Michael Kinsley, who has his moments (but oh, those quarter-hours!), recently put his finger on something that’s always irritated me. We all know that politicians never tell the truth, but I don’t mind flat-out lies–that goes with the territory. What drives me wild is their inability to say anything without spinning it. Whatever else you may think of him, Howard Dean occasionally does otherwise, as Kinsley points out:
After calling Saddam’s capture “a great day” for the military, for Iraqis, and for Americans generally, he added that it was “frankly, a great day for the administration.” This is a rare example of a politician saying “frankly” and then saying something actually frank. It comes close to admitting the obvious: that this development helps Bush’s chance of winning next year’s election and therefore hurts Dean’s.
It’s a real mystery why politicians find it so hard to admit the obvious about the horse-race aspects of politics. No doubt it requires a dose of blind optimism to be a politician in the first place. Even Dennis Kucinich must think he has a 1-in-10,000 chance of becoming president, when his chance is actually much smaller. But there is also an annoying convention that you must pretend to a confidence you don’t feel. Anyone who doesn’t realize that this week’s news has been a big boost for Bush’s re-election is too stupid or blinded to be elected president. Yet the press will punish any candidate who says so, possibly because if the candidates take up stating the obvious, they’re stealing our material. The pols need to be coy and evasive so that we can tell it to you straight.
Once again, this is not–repeat, not–a political blog. My reason for drawing your attention to Kinsley’s column has to do with the impeccably cultural topic of what used to be called “manners,” by which I don’t mean choosing the right fork. It is an aspect of American manners that our politicians emulate our advertisers by engaging in the 24-hour robotic spin that determines their every public utterance: “So, Senator, how do you explain the presence of that cheap hooker in your hotel room?” “When I am elected president, the failed economic policies of the current administration will be reversed, thus reducing the burden on the middle class!” (No doubt this phenomenon is in large part a function of the takeover of the political process by lawyers.) In the process, they debase the culture as well, precisely because they’re not fooling anybody. When the men and women who lead us, or wish to lead us, engage in such shameless and transparent verbal trickery, they are going far beyond the necessary quotient of euphemism that lubricates everyday human transactions.

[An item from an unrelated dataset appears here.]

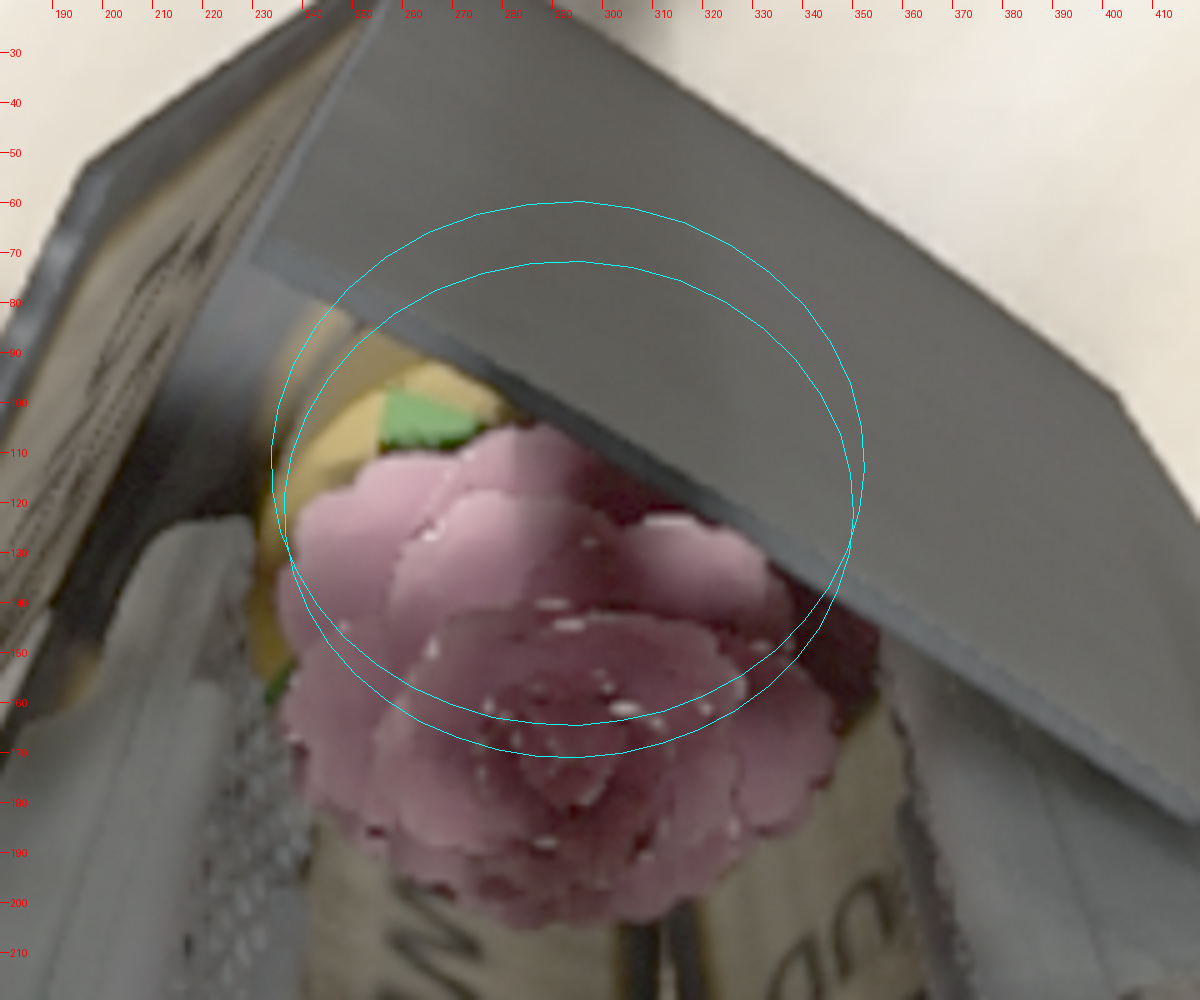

They are proving themselves consistently untrustworthy in small things. Why, then, should we trust them in large ones?
I doubt I’m the only person in America who’s noticed this phenomenon, and who finds it more than merely disagreeable. I’ve posted this description of contemporary politicians before, but it’s worth repeating:
A walking, talking person-shaped but otherwise not very human amalgam of “positions,” that familiar, tirelessly striving figure interviewed on the evening news who resoundingly tells you what he is thinking–and you keep wondering whether you should believe a word of it. These are people who don’t seem to live in the world so much as to inhabit some point on graph paper, whose coordinates are (sideways) the political spectrum and (up and down) the latest overnight poll figures.
It’s from Meg Greenfield’s Washington, a book written in secret by the woman who ran the editorial page of the Washington Post for years–and who made sure her truth-telling wouldn’t see print until after her death. It’s brilliantly put, but what does it say about Washington (or about Greenfield, for that matter) that she considered it too hot to publish while she was still alive?
Back in World War II, shortly before the greasy cloud of spin had settled on the land, Gen. Joseph Stilwell, whose nickname was “Vinegar Joe,” met the press after having been forced to retreat from Burma by the Japanese. He said, “I claim we got a hell of a beating. We got run out of Burma and it is as humiliating as hell. I think we ought to find out what caused it, go back and re-take it.”
The day any politician of either party makes so blunt a remark within earshot of microphones–and declines to retract, moderate, or invert it before the day is out–you’ll know the barometer of cultural health in America is moving in the right direction. But don’t hang by your thumbs waiting for it.